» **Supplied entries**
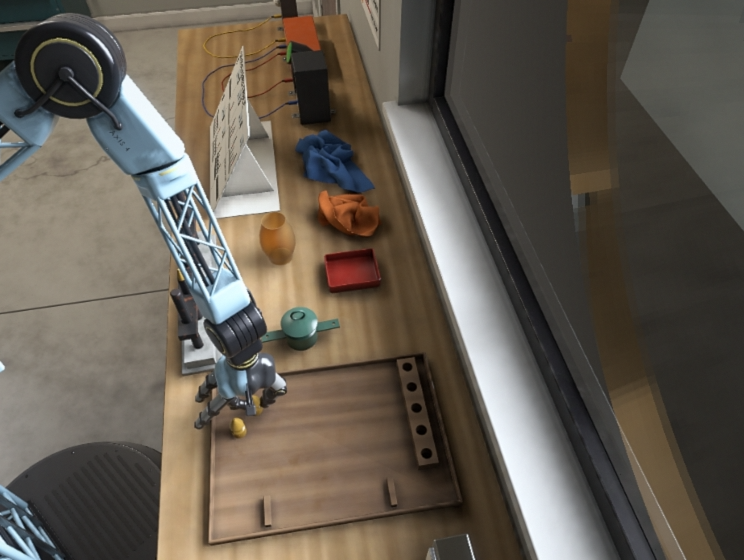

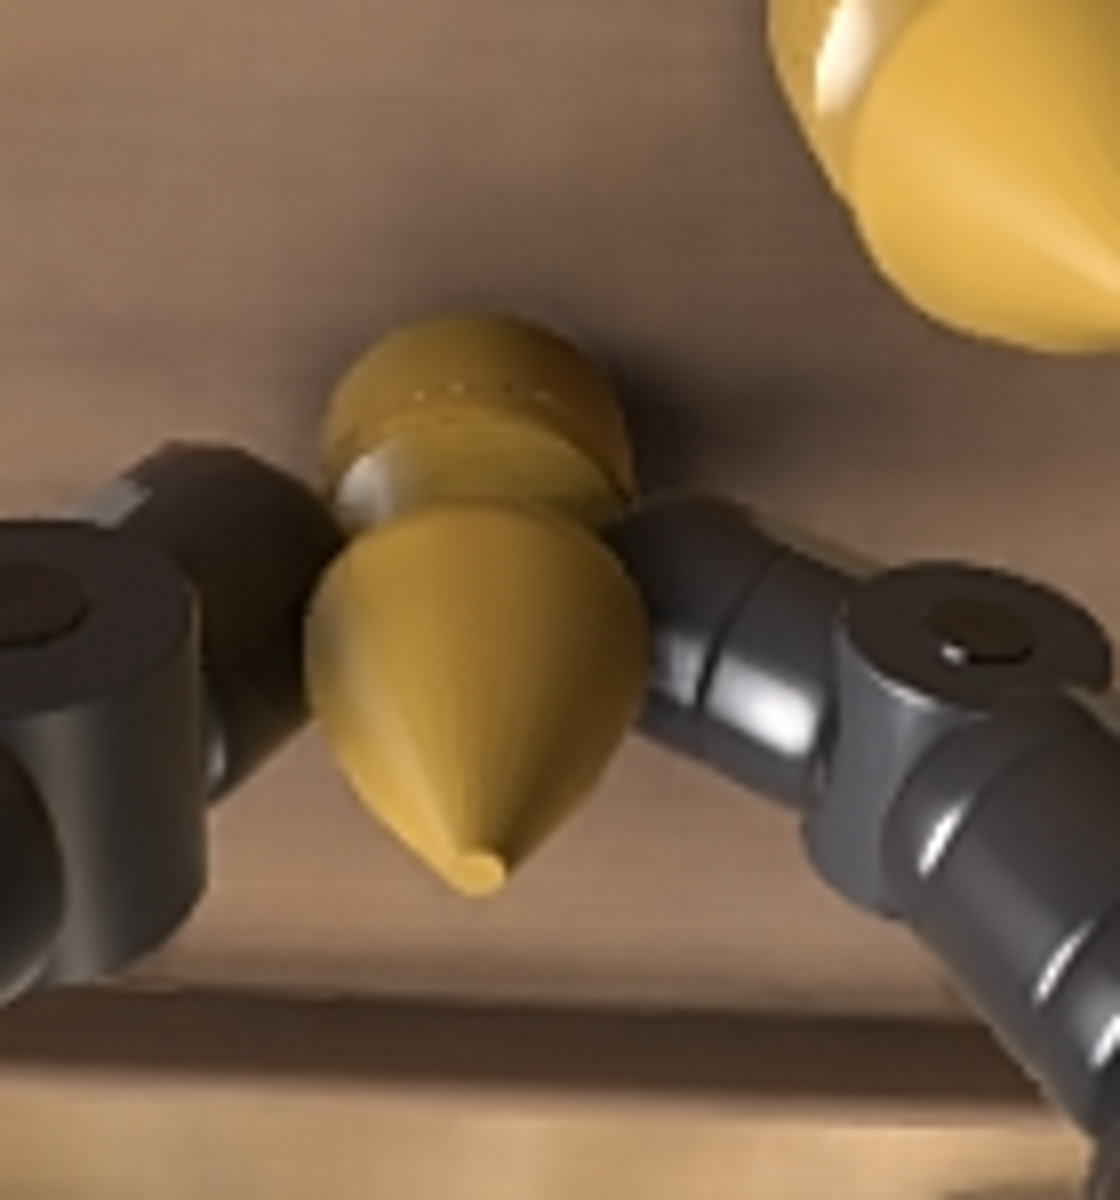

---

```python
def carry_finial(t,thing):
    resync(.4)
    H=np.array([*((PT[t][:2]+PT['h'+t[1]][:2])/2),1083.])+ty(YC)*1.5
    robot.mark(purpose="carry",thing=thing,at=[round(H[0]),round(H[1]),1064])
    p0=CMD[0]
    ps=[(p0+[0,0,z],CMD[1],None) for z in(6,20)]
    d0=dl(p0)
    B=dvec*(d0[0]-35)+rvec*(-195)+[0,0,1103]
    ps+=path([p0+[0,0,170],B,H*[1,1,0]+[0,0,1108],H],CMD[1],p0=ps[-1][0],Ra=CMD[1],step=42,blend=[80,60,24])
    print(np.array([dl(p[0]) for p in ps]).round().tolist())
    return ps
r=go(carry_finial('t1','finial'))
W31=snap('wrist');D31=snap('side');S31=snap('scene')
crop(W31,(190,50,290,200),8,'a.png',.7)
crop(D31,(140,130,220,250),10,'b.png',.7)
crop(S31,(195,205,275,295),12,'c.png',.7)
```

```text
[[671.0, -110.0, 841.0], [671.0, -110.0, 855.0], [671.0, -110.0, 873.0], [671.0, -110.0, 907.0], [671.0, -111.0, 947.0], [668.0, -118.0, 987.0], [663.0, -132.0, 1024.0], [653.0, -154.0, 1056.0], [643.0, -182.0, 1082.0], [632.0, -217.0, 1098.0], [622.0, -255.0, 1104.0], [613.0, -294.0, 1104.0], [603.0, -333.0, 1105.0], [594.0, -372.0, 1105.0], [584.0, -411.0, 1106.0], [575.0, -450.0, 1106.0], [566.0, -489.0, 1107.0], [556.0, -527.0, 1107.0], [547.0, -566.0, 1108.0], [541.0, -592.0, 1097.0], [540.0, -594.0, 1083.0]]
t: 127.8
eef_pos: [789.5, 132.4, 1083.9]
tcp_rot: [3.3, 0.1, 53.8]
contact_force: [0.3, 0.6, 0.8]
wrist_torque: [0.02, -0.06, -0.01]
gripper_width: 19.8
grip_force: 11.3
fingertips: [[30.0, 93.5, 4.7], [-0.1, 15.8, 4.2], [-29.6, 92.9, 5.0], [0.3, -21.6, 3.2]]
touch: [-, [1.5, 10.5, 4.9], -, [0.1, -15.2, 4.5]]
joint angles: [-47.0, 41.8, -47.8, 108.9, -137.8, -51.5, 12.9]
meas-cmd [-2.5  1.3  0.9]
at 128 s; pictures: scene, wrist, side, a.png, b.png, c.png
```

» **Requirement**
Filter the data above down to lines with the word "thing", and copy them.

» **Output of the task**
def carry_finial(t,thing):
    robot.mark(purpose="carry",thing=thing,at=[round(H[0]),round(H[1]),1064])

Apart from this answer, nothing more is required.